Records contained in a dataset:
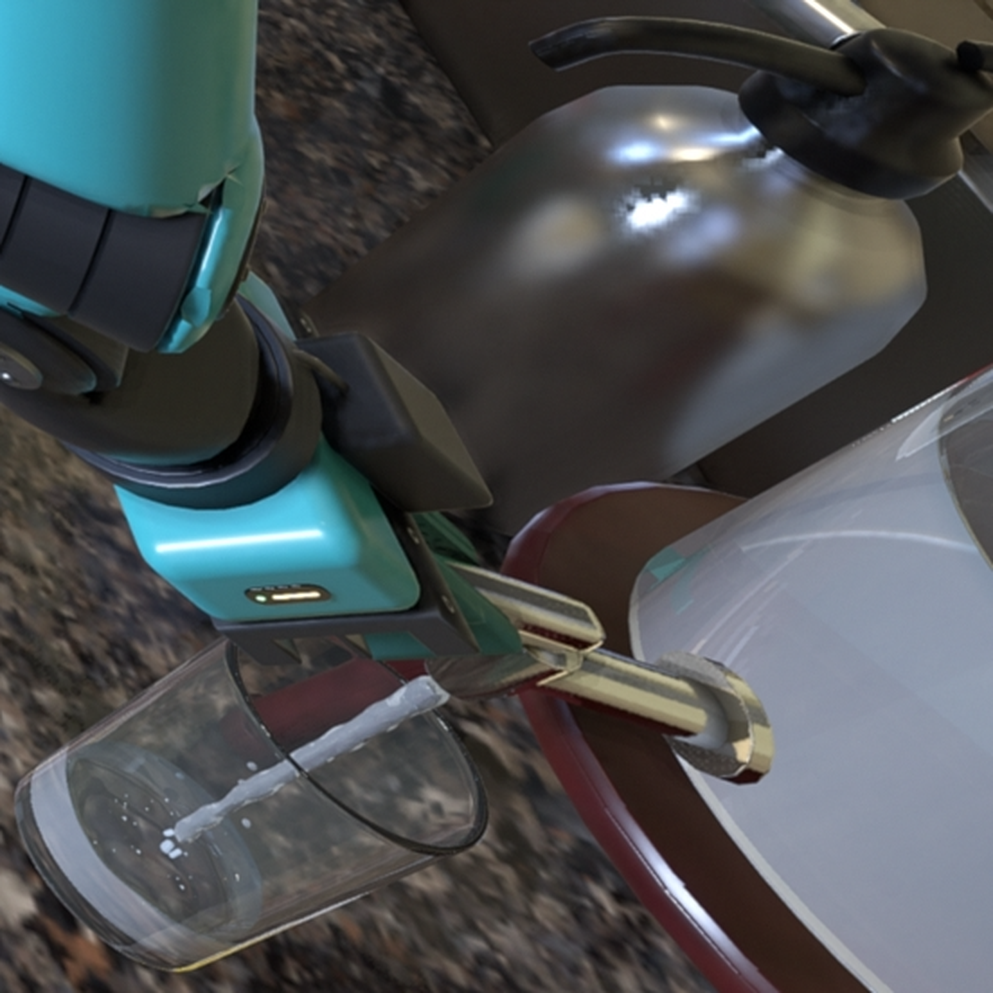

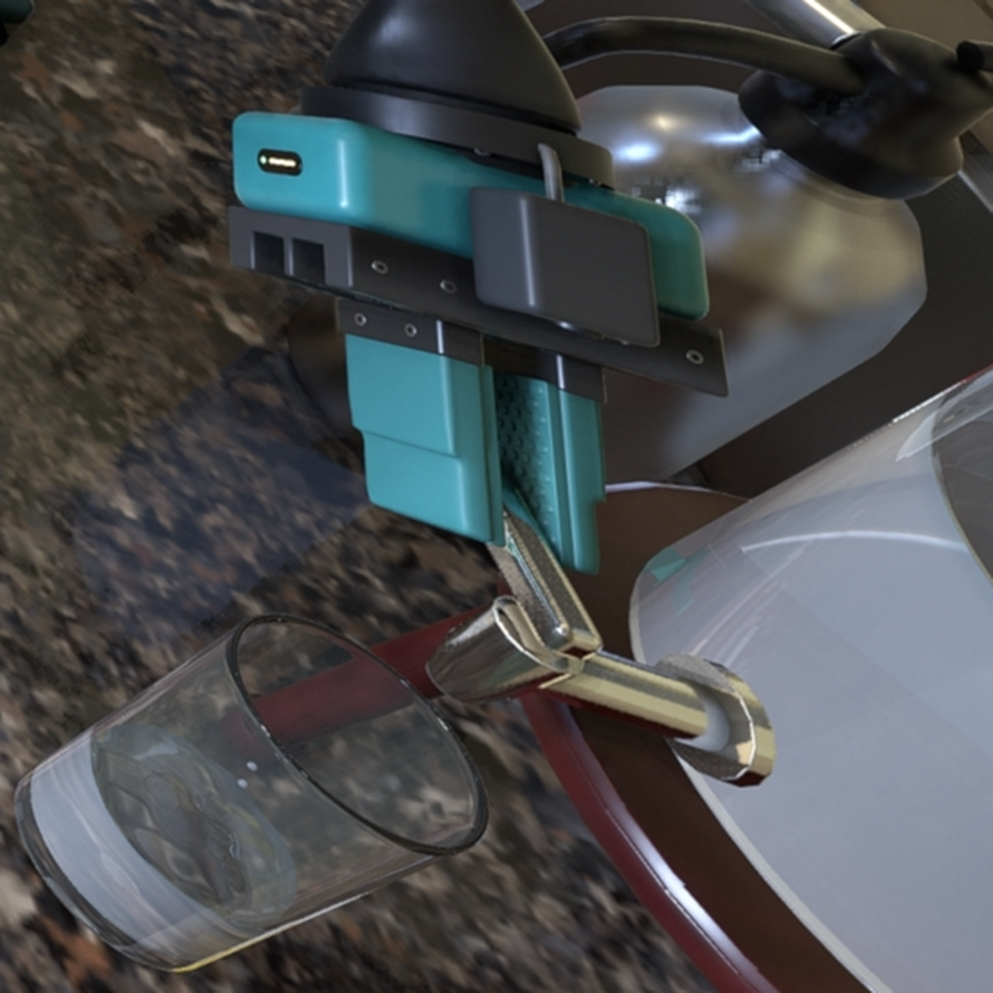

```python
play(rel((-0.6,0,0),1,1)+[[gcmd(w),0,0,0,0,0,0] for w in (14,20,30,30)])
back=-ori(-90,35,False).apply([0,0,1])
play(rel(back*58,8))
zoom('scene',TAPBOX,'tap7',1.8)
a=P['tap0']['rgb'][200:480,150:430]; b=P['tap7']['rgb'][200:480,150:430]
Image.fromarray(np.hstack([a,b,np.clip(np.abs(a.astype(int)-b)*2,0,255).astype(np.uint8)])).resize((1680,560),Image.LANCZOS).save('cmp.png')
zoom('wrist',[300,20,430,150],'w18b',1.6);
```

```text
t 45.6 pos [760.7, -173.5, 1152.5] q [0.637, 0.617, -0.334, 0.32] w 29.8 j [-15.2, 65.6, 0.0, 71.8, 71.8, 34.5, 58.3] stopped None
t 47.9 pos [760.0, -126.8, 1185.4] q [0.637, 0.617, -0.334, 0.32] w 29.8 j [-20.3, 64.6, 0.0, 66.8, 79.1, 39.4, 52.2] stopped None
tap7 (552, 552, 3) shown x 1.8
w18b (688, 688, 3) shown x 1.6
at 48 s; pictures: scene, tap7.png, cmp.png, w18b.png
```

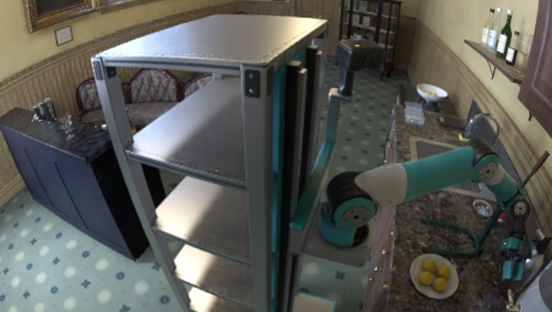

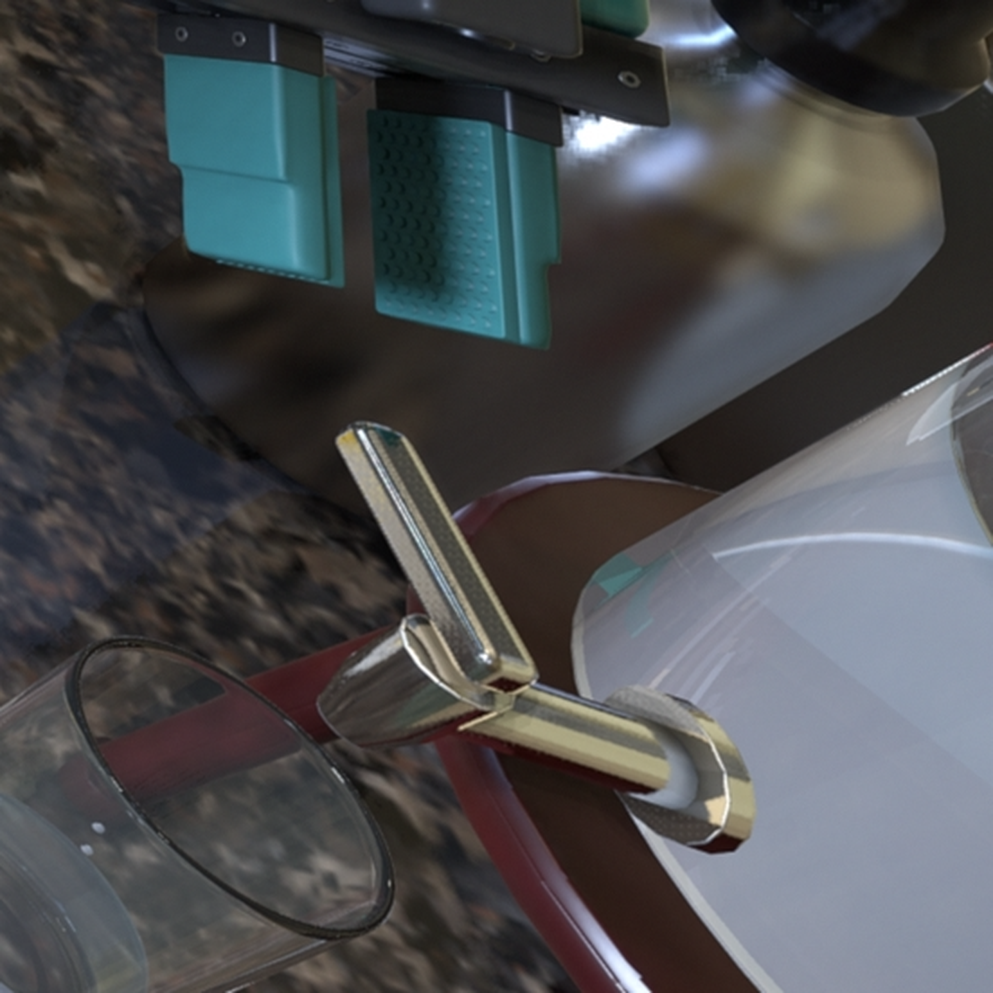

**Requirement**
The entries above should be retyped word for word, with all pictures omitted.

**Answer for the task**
```python
play(rel((-0.6,0,0),1,1)+[[gcmd(w),0,0,0,0,0,0] for w in (14,20,30,30)])
back=-ori(-90,35,False).apply([0,0,1])
play(rel(back*58,8))
zoom('scene',TAPBOX,'tap7',1.8)
a=P['tap0']['rgb'][200:480,150:430]; b=P['tap7']['rgb'][200:480,150:430]
Image.fromarray(np.hstack([a,b,np.clip(np.abs(a.astype(int)-b)*2,0,255).astype(np.uint8)])).resize((1680,560),Image.LANCZOS).save('cmp.png')
zoom('wrist',[300,20,430,150],'w18b',1.6);
```

```text
t 45.6 pos [760.7, -173.5, 1152.5] q [0.637, 0.617, -0.334, 0.32] w 29.8 j [-15.2, 65.6, 0.0, 71.8, 71.8, 34.5, 58.3] stopped None
t 47.9 pos [760.0, -126.8, 1185.4] q [0.637, 0.617, -0.334, 0.32] w 29.8 j [-20.3, 64.6, 0.0, 66.8, 79.1, 39.4, 52.2] stopped None
tap7 (552, 552, 3) shown x 1.8
w18b (688, 688, 3) shown x 1.6
at 48 s; pictures: scene, tap7.png, cmp.png, w18b.png
```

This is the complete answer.